I hate not knowing. I am a curious person, not nosey, I just have a passion for knowledge. When it’s about me, I have to know. If I know it’s bad, I need to know. I become anxious and desperate. It eats up my confidence, pounds at my sanity, it is all I will think about, day and night. What did I do? Just look at how things have changed.
I once fucked over a guy I really liked, pretty bad. He wasn’t even angry. “I’m just disappointed”. I broke my own heart, I really hated myself. But I knew the wrong I had done, I knew where I had messed up. I didn’t know how to fix it, only that I shouldn’t give up just yet. And eventually, he was mine again, and I love him.
And I love you. But can you see how things have changed?
You and I have always been at each other’s throats. It has always been that way. When I look back at our friendship, it was the fighting that made us what we were. Us fighting about how this person was using me or that person was leading you on, when you thought I needed to stop being a slut and that I was adamant that you would, under no circumstances, be moving away. “I fight with you because I love you,” that’s how I knew you cared. It was how I knew I cared, but look at how things have changed.
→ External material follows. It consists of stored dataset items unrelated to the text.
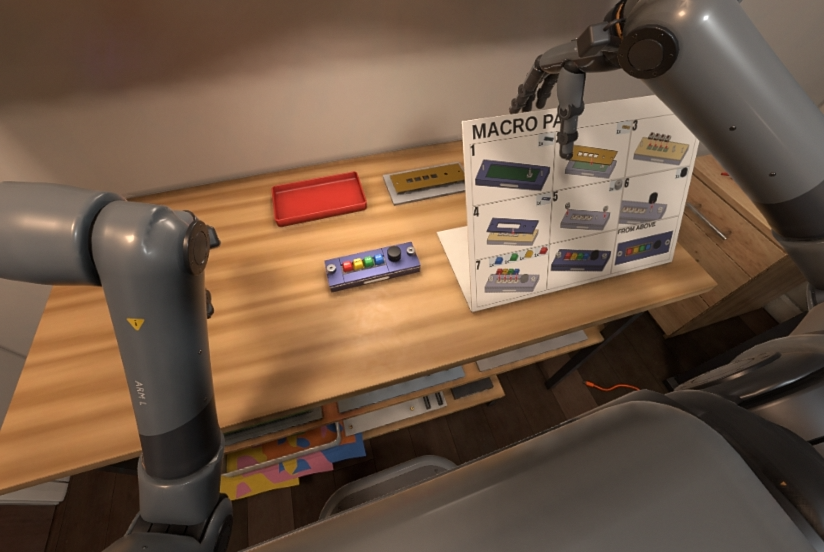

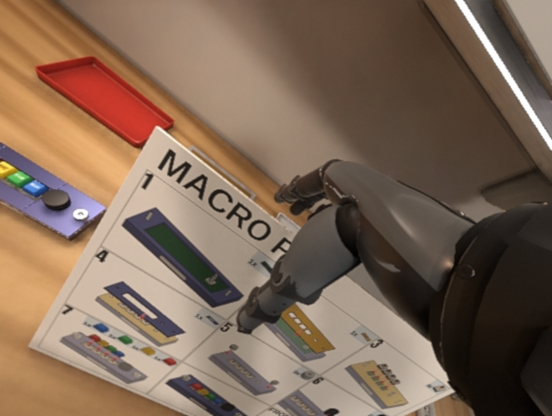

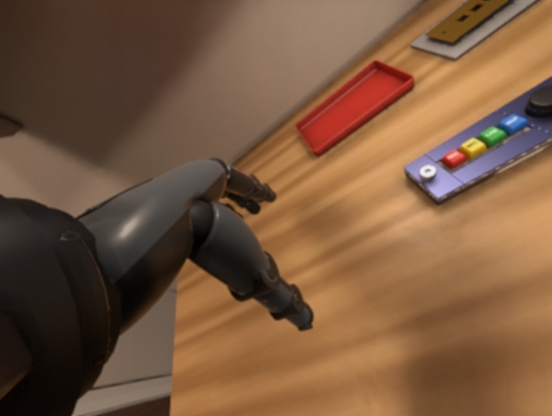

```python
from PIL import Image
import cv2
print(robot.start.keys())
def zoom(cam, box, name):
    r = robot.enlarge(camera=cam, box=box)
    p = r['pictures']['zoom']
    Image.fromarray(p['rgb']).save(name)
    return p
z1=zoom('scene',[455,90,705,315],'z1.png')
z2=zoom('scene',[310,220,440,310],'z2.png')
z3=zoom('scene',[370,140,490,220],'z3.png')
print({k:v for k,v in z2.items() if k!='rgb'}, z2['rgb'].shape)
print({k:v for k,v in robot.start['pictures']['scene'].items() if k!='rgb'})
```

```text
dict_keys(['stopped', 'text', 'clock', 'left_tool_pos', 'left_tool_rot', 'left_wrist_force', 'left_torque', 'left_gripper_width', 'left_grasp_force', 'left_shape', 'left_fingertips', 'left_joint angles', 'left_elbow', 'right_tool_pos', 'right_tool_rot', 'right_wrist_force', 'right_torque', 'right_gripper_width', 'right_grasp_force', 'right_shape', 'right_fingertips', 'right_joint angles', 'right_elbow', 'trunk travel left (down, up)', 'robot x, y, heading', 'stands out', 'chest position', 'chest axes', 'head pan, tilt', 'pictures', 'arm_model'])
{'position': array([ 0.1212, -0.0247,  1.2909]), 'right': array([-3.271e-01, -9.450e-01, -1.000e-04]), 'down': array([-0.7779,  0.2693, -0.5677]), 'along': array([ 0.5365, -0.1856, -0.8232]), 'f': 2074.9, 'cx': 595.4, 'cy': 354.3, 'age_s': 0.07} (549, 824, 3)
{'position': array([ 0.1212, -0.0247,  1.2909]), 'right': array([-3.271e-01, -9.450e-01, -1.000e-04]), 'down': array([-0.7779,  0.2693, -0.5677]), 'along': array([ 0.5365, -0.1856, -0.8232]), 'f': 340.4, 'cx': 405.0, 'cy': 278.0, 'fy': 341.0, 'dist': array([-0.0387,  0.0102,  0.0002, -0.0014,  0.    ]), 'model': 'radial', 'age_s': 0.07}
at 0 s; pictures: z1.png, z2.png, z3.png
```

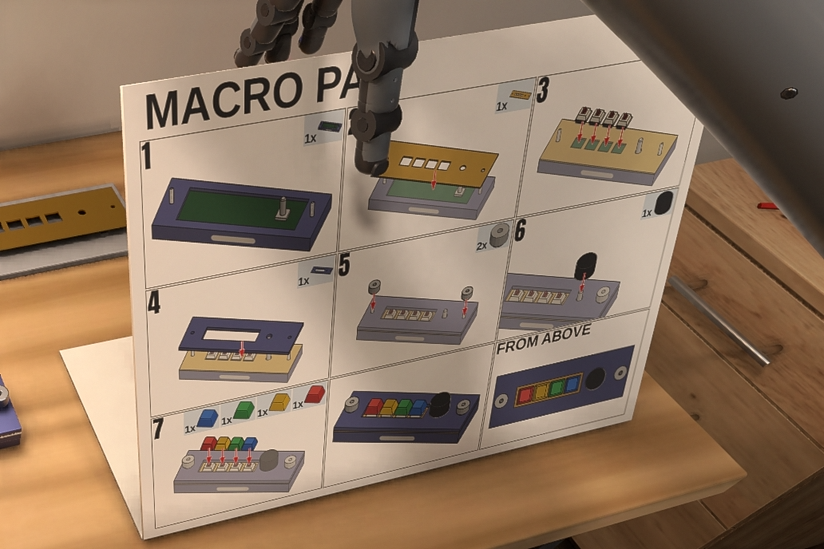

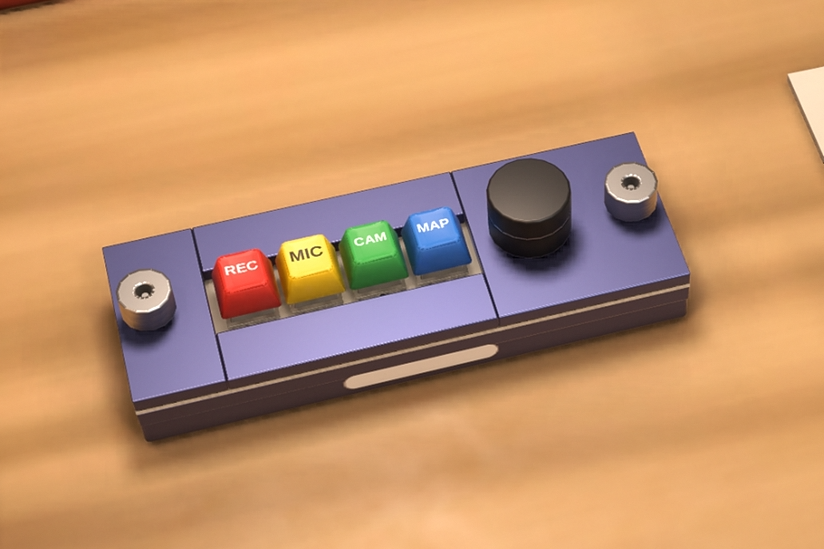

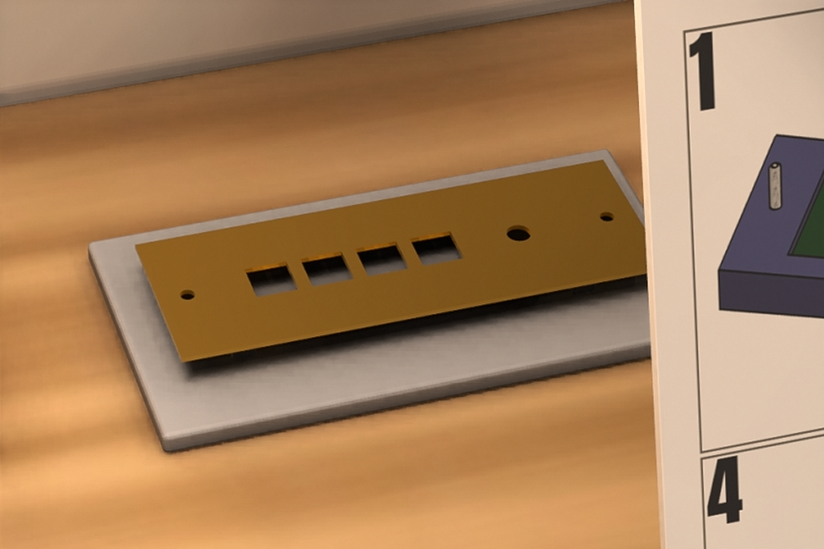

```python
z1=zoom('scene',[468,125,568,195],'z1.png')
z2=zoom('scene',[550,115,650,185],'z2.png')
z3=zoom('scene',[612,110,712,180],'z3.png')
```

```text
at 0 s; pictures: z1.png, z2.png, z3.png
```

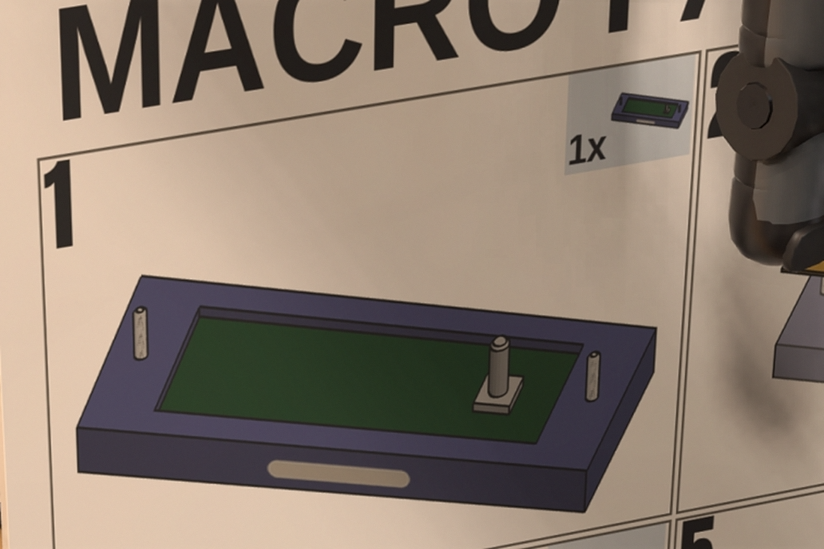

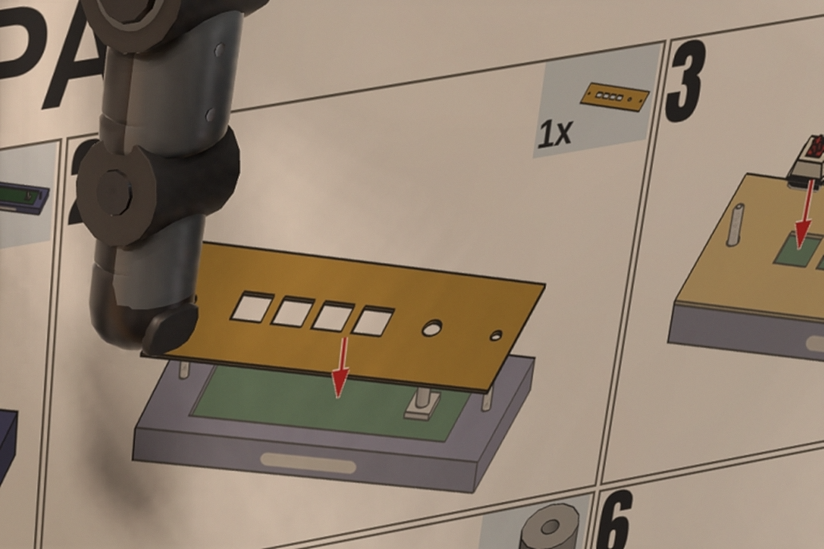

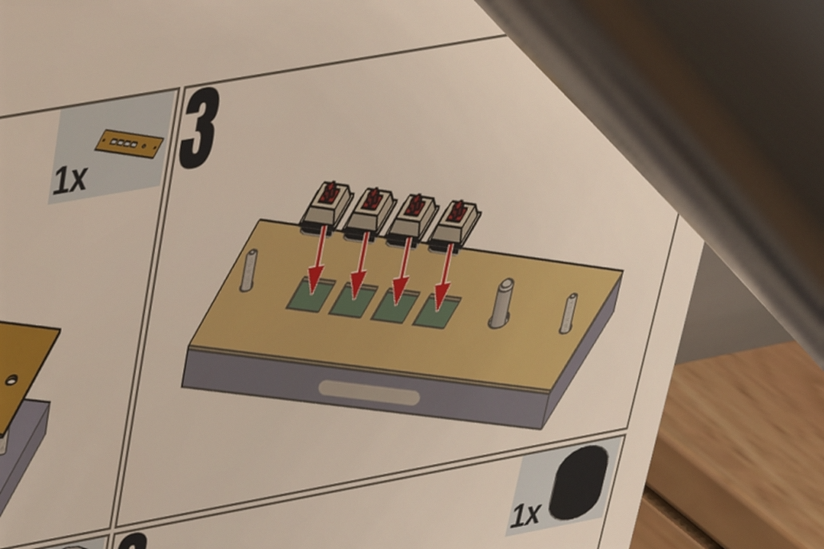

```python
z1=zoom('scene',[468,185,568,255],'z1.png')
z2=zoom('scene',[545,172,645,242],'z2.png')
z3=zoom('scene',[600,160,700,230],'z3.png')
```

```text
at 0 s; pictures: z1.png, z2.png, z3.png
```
Once when we weren’t speaking, you posted “I Miss You” by Frank Ocean to my timeline. You wrote about it on my birthday. It meant so much to me. I didn’t go back and listen to it, I hadn’t heard it for so long. When I read that post again, my eyes were stinging by the third paragraph, because I looked at how things had changed. Soon I was crying, by the last few sentences I was a wreck. It was emotional and painful and fascinating to feel that much emotion from seeing words. I listened to the song, I sang along and recited every annoying-bitch-in-the-audience’s two cents. It took me back. Two years ago, when you sent me that song, everything was alright because I missed you too. Four days ago, when I sent it to you… nothing. And everything is not alright. Because look at how things have changed.
I didn’t know you were serious. I wouldn’t have known why. I still don’t. You didn’t tell me but I didn’t ask. Was I supposed to ask? Was I supposed to know? What do I do now that I’ve made the smallest attempt to heal our friendship, in the way I thought I knew how, and failed? I feel sick and nervous and so angry at you and at me. But you, you have so easily pushed me away. “You’re not my best friend.” Did you really think it wasn’t you? Or is that just what you wanted? Was I too difficult? Annoying? Argumentative? Was the fighting not how you wanted us to show we cared? Was I not there to put you back together when you were falling apart? To love you after every mistake? Do you still love me after this one? Are you still ‘you’ without me? This hurts. I don’t know what to apologise for, I don’t know what to fight about.
I dare to say that I have been treated unfairly, left in the dark. I have no chance to say my piece because I have no knowledge of what this is. I hate not knowing what and why and I hate not knowing what you’re thinking. All I can think of is how everything has changed, that is actually all that I do know. And it’s weird, it’s frustrating and confusing. I miss you, like every single fucking day. I miss my best friend and it is shit. It’s always been my understanding that when you love someone, you fight about stuff, you get mad, you go through shit, but you never ever give up. Not even when they push you away, not even when they hurt you and hate you, you just don’t give up on them, even when they’ve given up on you. But, there is an extent. This time, for whatever reason, you’ve chosen not to fight. So, I have no option to fight back. That scares the hell out of me because I don’t know if that means it really is time to give up, I don’t know if that really means ‘The End’.